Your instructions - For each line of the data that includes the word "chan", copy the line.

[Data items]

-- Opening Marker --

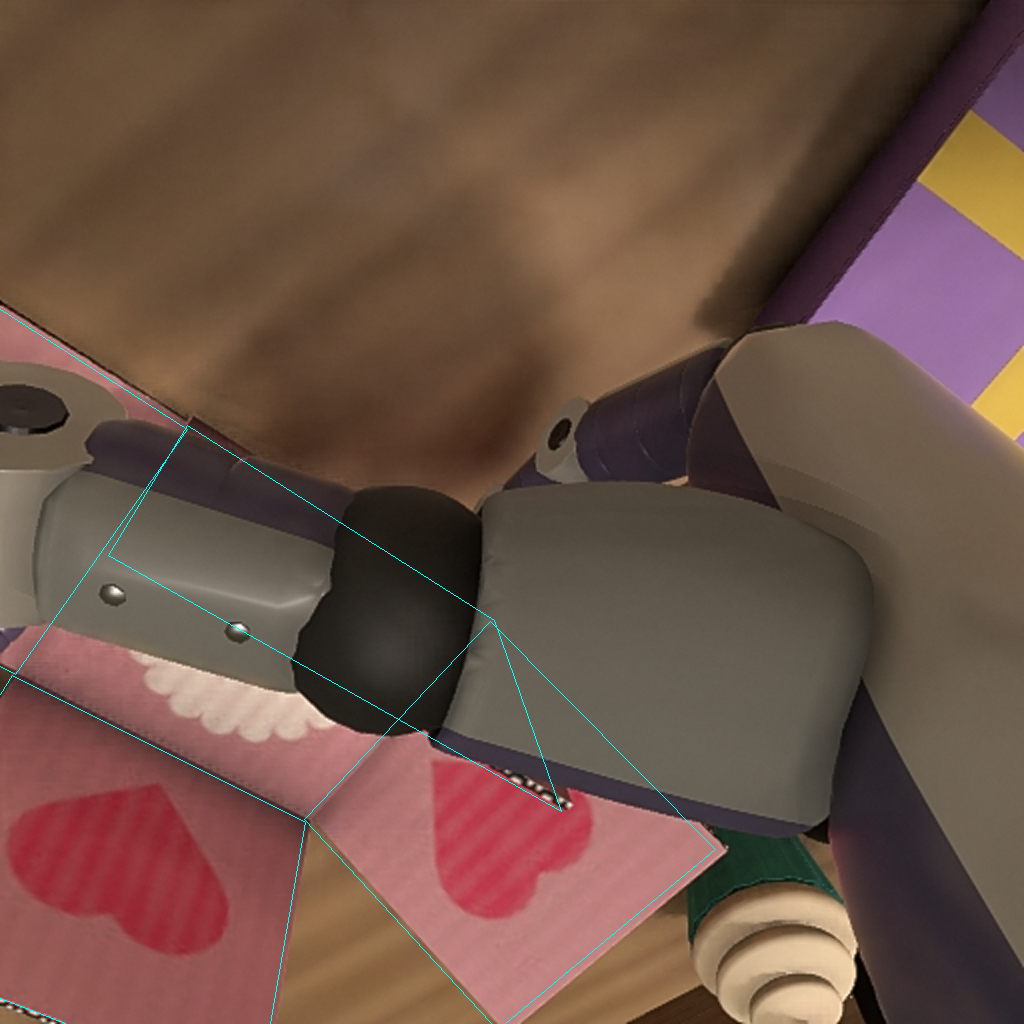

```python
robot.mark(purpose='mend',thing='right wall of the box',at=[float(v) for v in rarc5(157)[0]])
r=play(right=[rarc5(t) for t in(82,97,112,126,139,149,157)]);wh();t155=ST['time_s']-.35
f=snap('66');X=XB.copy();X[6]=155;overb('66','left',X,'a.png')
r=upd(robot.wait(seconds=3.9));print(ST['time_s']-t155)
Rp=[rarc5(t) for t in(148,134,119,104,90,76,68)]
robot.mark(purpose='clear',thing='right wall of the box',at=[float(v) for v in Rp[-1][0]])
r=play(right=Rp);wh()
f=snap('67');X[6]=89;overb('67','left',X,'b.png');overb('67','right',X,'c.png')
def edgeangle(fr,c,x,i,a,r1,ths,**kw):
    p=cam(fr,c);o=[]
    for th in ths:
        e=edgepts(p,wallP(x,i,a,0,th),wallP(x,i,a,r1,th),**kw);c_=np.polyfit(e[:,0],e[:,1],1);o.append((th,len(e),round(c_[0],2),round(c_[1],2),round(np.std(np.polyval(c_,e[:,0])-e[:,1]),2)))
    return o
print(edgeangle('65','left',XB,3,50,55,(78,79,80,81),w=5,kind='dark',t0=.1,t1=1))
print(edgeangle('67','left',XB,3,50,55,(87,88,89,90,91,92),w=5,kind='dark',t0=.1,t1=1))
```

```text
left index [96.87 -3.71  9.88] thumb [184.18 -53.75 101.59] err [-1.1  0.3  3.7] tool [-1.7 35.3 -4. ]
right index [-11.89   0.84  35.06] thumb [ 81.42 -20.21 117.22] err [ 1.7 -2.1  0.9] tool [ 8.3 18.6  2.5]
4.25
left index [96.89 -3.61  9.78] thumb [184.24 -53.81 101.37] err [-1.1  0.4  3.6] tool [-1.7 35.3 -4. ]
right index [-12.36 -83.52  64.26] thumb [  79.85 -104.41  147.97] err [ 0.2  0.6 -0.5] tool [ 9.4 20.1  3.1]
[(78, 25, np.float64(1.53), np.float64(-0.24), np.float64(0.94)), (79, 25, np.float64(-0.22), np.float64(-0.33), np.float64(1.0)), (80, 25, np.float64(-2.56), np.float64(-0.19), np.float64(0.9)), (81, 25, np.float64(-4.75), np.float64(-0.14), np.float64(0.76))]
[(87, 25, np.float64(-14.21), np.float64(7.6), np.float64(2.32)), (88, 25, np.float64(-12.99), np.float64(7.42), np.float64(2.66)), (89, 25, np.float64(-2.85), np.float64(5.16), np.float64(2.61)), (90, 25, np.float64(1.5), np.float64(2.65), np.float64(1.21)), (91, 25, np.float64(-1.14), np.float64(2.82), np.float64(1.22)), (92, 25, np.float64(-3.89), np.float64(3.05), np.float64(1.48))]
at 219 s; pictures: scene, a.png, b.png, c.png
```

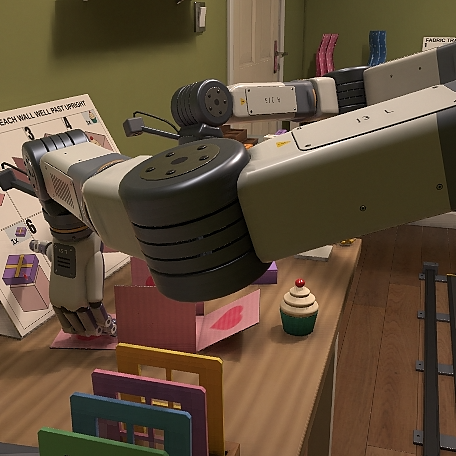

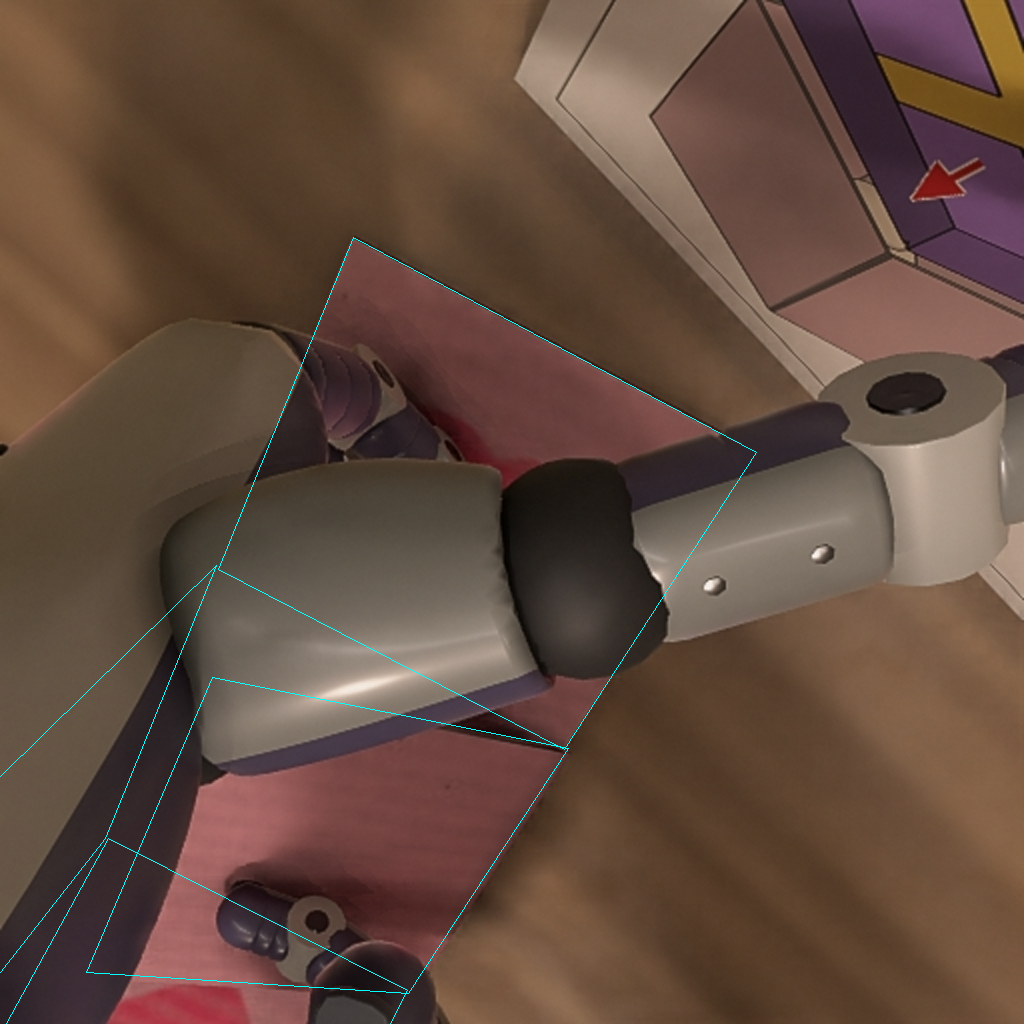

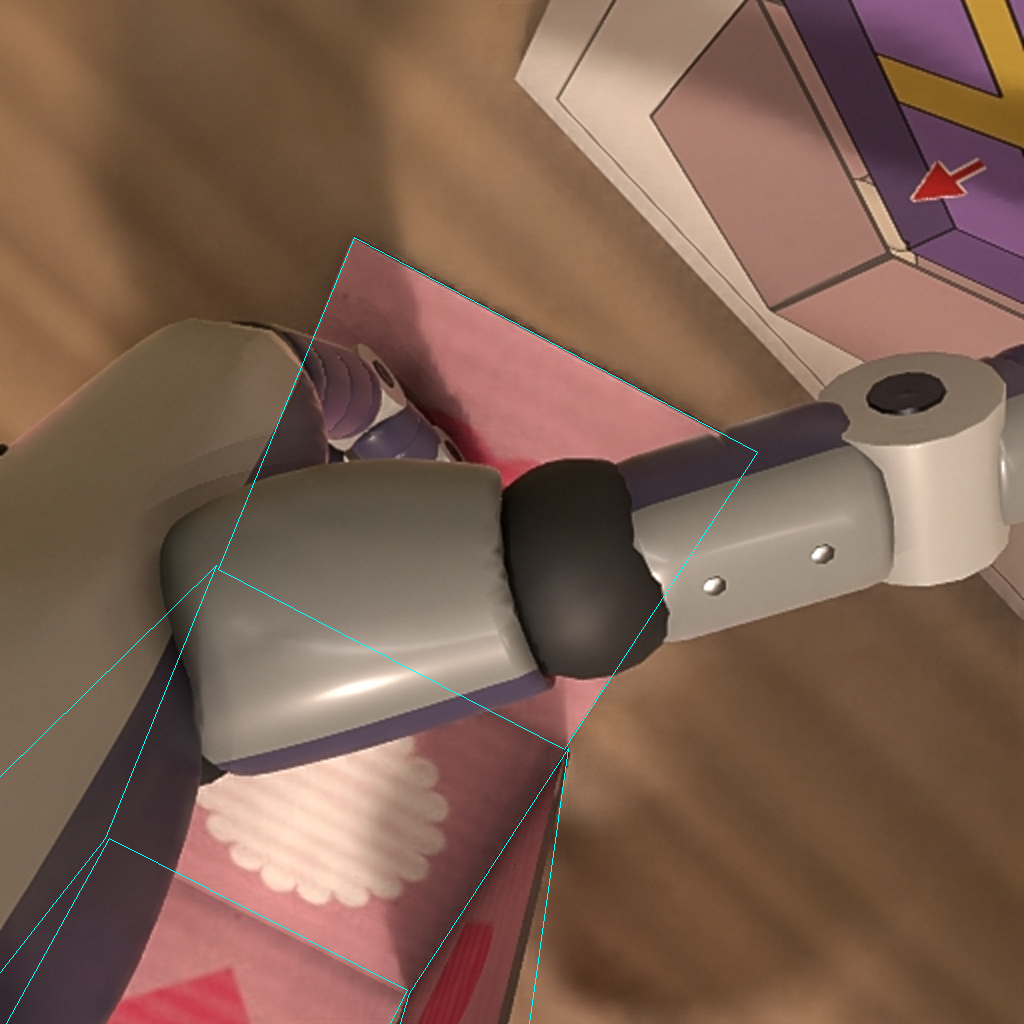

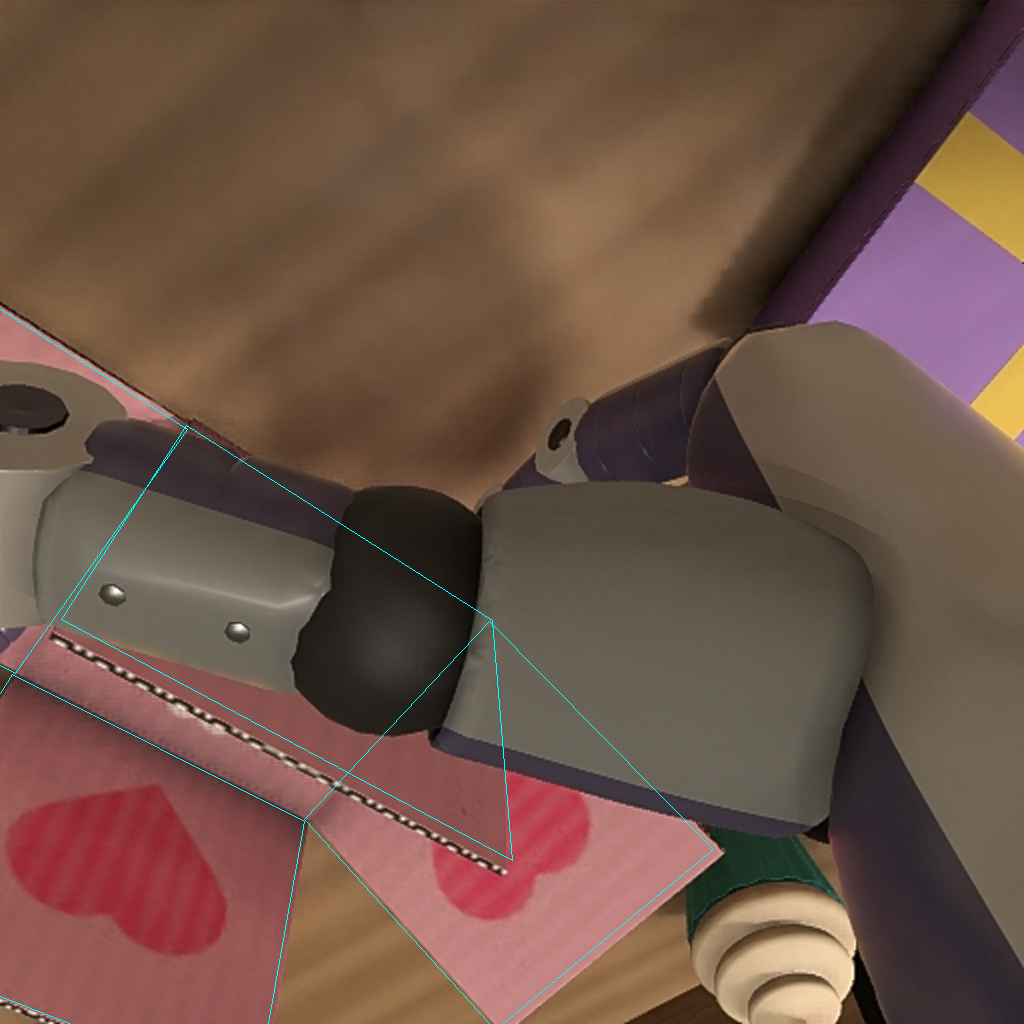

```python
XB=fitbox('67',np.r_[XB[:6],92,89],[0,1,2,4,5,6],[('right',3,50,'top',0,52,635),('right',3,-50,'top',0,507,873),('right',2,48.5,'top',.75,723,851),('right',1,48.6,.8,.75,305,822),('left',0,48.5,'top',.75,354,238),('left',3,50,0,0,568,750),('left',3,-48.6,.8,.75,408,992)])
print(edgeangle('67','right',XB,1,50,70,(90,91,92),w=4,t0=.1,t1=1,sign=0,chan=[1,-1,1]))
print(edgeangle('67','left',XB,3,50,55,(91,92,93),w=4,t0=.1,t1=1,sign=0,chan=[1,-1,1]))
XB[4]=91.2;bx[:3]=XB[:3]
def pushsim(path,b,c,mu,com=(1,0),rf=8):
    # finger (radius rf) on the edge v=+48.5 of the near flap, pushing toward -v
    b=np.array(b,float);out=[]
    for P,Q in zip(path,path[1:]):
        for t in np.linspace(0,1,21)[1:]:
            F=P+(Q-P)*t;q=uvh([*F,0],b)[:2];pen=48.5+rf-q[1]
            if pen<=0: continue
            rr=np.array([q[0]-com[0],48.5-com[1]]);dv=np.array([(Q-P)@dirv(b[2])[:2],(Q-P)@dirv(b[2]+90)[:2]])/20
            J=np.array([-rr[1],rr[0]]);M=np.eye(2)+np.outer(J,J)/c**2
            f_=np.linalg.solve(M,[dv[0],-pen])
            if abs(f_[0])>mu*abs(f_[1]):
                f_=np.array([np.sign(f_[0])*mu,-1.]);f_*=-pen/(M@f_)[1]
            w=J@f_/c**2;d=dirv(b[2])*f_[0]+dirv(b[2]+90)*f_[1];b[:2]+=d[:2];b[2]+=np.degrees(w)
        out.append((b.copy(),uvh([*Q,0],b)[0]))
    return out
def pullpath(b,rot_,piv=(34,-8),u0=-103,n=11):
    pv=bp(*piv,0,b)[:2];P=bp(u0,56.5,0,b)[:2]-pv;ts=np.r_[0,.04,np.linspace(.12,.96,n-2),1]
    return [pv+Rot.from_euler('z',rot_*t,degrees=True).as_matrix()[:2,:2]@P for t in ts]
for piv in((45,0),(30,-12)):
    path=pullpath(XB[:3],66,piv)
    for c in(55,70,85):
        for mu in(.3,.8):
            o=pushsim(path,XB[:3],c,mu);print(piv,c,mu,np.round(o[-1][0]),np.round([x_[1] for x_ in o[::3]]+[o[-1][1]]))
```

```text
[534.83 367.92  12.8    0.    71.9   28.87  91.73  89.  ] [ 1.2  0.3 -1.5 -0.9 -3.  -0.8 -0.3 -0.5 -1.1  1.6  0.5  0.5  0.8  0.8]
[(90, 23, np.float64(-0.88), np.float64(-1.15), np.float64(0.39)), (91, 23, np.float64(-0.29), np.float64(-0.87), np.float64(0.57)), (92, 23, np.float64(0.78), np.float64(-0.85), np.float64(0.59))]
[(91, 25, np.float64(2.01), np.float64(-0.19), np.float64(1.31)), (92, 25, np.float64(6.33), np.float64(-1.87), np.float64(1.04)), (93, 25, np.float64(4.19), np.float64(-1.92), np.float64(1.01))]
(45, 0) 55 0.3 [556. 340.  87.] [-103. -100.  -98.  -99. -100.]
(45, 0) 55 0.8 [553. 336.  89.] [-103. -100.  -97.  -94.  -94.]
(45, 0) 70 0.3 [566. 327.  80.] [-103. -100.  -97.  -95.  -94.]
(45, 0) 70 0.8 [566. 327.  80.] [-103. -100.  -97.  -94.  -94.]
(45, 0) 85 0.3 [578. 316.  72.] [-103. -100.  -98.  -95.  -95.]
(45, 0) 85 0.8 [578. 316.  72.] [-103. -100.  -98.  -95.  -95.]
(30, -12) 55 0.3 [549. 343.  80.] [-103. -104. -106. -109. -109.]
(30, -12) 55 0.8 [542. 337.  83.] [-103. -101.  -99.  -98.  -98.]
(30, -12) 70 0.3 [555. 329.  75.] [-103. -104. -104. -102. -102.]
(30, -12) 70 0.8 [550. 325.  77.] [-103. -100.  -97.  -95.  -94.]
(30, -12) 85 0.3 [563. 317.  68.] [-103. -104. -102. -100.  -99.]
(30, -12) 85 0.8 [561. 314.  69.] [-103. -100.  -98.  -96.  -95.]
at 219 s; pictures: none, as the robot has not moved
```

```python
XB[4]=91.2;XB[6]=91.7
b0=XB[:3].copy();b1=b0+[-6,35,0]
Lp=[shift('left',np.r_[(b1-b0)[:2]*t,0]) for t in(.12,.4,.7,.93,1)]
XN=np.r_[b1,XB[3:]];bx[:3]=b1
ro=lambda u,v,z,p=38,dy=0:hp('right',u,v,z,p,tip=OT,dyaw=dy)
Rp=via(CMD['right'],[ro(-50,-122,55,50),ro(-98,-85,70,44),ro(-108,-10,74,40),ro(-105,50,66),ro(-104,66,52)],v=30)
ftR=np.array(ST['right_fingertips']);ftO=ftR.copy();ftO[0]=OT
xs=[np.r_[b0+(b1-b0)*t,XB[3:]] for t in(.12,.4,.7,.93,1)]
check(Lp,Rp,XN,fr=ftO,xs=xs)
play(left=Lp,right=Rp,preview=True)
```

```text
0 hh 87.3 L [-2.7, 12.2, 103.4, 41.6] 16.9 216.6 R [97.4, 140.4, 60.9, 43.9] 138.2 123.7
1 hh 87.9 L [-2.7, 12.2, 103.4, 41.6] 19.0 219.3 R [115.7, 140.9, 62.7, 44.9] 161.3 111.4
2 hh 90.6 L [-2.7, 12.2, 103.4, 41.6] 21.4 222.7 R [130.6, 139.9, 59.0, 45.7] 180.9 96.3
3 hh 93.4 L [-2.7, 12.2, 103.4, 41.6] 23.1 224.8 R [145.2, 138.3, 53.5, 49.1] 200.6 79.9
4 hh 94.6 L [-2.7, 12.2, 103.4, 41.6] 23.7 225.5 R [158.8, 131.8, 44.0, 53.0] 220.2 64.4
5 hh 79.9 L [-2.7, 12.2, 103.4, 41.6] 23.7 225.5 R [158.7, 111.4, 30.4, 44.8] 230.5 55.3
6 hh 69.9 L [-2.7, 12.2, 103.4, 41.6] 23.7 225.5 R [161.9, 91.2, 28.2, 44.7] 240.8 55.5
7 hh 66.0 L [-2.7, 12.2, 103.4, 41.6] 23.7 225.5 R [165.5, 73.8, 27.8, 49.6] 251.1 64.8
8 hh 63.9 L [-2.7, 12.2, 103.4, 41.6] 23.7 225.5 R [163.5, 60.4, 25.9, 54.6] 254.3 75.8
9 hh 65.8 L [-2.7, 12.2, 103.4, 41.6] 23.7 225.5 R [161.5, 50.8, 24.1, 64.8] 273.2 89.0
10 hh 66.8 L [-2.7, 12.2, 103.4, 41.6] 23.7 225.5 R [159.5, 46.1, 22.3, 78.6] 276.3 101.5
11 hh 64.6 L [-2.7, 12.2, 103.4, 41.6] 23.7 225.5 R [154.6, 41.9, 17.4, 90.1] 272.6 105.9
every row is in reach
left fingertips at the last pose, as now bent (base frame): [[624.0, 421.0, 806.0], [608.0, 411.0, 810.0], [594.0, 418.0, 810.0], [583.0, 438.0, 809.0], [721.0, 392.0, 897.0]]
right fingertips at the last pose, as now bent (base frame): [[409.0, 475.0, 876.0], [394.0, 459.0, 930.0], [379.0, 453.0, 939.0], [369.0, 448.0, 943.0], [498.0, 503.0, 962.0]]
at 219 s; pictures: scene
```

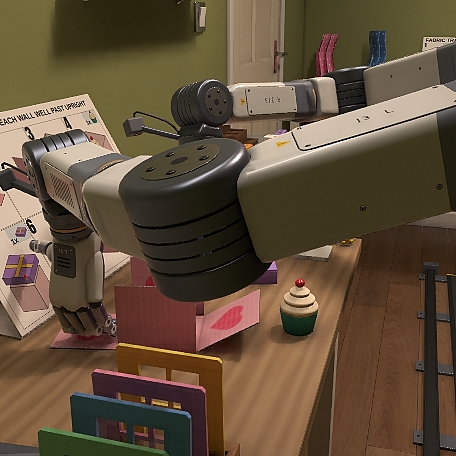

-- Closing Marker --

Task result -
print(edgeangle('67','right',XB,1,50,70,(90,91,92),w=4,t0=.1,t1=1,sign=0,chan=[1,-1,1]))
print(edgeangle('67','left',XB,3,50,55,(91,92,93),w=4,t0=.1,t1=1,sign=0,chan=[1,-1,1]))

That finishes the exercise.